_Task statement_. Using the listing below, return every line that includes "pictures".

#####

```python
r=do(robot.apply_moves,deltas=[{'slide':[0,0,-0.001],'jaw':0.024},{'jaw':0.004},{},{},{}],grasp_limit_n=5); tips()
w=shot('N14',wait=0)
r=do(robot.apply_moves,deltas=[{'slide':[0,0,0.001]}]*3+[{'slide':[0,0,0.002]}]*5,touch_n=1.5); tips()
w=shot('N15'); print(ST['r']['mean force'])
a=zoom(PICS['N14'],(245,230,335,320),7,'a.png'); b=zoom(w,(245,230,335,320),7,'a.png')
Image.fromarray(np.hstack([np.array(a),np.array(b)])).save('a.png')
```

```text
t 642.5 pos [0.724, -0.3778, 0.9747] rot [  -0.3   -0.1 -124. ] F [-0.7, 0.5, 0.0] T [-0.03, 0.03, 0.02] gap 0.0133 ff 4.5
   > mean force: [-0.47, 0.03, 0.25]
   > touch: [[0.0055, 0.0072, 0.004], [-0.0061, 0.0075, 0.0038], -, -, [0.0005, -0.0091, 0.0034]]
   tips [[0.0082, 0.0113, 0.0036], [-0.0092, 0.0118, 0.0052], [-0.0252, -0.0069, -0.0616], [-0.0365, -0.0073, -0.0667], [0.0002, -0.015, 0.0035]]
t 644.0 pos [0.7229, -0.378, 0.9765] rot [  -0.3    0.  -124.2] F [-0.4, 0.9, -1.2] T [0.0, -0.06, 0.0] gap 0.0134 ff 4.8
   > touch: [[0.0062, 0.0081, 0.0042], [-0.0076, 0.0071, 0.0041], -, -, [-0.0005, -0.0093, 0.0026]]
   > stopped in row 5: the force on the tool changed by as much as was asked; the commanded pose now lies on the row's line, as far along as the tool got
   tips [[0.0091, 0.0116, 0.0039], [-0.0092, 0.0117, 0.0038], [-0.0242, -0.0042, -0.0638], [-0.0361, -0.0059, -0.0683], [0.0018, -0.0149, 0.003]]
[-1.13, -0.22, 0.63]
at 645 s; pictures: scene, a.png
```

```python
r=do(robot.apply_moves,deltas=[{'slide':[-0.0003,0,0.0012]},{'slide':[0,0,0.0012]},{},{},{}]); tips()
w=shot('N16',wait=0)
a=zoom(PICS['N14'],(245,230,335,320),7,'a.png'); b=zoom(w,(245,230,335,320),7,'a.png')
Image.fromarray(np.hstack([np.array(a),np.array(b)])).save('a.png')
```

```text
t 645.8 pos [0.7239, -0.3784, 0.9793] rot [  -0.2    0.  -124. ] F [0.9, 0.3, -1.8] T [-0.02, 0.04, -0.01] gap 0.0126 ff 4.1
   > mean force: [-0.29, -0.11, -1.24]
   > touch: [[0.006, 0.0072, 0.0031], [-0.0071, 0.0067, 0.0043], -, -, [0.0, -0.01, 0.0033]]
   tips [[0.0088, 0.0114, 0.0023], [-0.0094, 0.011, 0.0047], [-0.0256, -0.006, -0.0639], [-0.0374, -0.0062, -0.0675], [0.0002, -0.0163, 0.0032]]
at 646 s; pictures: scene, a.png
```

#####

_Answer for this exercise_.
at 645 s; pictures: scene, a.png
at 646 s; pictures: scene, a.png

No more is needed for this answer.